If you are staying closer to home, in case you forget exactly where you live, a cool idea is a Monopoly bar crawl. Most cities have their own versions now, so you don’t need to go all the way to Baltic Avenue to have a drink in every bar on every street on the board. Even if you don’t have a local version, design one! Okay, it does sound like an excuse for bar hopping. That’s because it is.
6. Plan ahead
Have a look at what’s going on in your locality. There may be an awesome music festival, a carnival, state fair, etc. where you can all let your hair down, act like goofy kids and eat junk food whilst spinning around on dubiously maintained rides. With the big day coming up, it’s a perfect way to de-stress and regress to childhood a little. It has the added bonus of putting you off funnel cake and cotton candy for a few years, too.
5. Road trip!
Hey, why not? It’s cheap and much more fun if you don’t plan it like a military maneuver. Think Thelma and Louise en masse. Don’t be afraid to spin the car around a turn that’s in an unknown direction, see new places, gossip in the car, and stop wherever you damn well like. Cars are not just for work and back, or getting groceries.
Find out what the bride loves to eat, and make sure (wedding dress permitting) that she gets tons of it. There are loads of dairies that do ice cream tastings, chocolate factories that do gourmet chocolatier courses (how swank is that?., wine tastings, even cat fish frys. It’s her party, and as the organizer it is your goal, nay, duty to make sure she indulges herself at every opportunity.
3. Competitive Challenges
There is no reason the boys should get to do the fun things whilst you girls are supposed to be having a needlepoint party. A vigorous go-kart race, paintball session, or sporting event are a great way to blow off steam and have a happy, tiring, dirty time whilst spending time with the gals. Don’t worry about breaking nails, focus on breaking skulls.
2. I’m a pretty princess
Okay, it had to come up at some point. Every girl loves to be pampered so it’s easy to consider a spa treatment. Try to be more original with it though. Rather than just your average massage and sauna, go for something more exotic like Reiki or acupuncture.

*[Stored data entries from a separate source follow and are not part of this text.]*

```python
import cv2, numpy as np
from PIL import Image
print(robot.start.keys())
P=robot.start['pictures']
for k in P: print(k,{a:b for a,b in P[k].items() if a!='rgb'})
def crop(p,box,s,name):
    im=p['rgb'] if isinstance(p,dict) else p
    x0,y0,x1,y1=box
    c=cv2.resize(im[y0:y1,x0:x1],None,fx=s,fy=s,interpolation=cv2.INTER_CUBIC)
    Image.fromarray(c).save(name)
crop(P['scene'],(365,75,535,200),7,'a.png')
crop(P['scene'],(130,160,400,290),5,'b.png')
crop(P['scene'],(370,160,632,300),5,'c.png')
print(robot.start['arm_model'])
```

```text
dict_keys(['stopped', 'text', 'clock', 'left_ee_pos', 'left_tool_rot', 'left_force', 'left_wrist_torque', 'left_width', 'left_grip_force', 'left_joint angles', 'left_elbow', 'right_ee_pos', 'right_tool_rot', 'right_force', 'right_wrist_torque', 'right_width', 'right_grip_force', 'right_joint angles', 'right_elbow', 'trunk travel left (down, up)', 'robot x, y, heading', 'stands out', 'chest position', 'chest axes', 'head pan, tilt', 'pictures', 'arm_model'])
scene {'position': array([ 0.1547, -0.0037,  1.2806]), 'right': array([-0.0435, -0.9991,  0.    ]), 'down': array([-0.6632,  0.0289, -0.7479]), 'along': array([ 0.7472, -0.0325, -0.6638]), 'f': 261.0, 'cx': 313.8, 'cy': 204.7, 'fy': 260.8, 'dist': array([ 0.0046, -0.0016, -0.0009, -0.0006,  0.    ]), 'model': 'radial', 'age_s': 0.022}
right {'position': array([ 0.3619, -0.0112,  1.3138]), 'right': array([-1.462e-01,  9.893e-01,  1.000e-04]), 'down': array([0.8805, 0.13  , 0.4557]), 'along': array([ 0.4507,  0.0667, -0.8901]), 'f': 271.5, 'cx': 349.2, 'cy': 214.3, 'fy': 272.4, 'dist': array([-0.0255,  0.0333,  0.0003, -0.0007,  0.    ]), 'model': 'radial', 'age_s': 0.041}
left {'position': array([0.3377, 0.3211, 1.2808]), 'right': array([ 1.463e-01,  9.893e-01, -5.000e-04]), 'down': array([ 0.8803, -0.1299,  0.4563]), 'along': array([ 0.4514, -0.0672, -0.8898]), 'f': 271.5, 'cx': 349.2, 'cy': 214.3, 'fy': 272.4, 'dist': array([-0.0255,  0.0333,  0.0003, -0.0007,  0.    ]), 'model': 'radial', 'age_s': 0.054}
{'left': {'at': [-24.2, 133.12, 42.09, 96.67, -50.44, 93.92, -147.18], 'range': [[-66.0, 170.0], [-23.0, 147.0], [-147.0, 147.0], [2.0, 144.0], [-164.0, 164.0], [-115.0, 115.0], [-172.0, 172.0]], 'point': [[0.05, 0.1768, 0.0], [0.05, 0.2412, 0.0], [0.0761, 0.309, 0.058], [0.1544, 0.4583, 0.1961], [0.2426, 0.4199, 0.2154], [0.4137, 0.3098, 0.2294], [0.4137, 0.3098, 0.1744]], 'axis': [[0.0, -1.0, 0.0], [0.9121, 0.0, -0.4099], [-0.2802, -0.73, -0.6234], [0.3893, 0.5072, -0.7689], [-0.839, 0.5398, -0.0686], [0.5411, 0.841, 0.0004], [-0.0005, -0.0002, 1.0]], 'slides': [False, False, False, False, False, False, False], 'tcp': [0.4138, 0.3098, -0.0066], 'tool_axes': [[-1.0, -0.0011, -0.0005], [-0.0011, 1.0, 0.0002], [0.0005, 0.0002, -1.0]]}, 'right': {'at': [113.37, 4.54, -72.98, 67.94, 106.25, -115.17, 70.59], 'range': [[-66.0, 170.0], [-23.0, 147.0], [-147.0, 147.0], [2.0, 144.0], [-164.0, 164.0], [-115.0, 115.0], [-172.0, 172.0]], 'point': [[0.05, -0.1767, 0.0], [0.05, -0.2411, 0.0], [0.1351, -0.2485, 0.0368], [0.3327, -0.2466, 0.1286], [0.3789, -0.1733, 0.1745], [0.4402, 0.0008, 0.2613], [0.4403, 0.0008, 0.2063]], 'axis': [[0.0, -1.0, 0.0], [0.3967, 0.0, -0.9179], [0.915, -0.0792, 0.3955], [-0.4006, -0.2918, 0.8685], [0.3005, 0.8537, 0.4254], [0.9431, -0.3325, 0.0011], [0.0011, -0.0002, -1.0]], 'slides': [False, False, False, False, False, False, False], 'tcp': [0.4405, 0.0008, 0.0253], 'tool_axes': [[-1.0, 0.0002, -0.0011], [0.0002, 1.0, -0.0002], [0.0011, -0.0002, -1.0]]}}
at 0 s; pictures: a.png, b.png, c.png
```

The harder it is to pronounce the better, and if you understand what they will do to your group, you don’t want it. Make sure it’s at least an all-day thing too; it’s not very special if it’s like rushing in to get your nails done.
1. I Spy
Ah, the eternal chestnut, the scavenger hunt. To do it right, it takes some research and preparation, but it doesn’t have either be scrubbing around in the dirt, or a bar crawl. With a modicum of forethought, you can devise devilish questions and queues that leads the teams around the city/town, taking in restaurants, bars, clubs, local attractions, etc.
Done well, it can occupy a whole day. It is a great chance for members of the party who may not be as close as some of the others to interact, and at the end there can be silly little prizes and a venue booked somewhere with vittles’ to placate the weary scavengers. Who will suddenly not be quite so weary when the disco/karaoke kicks in.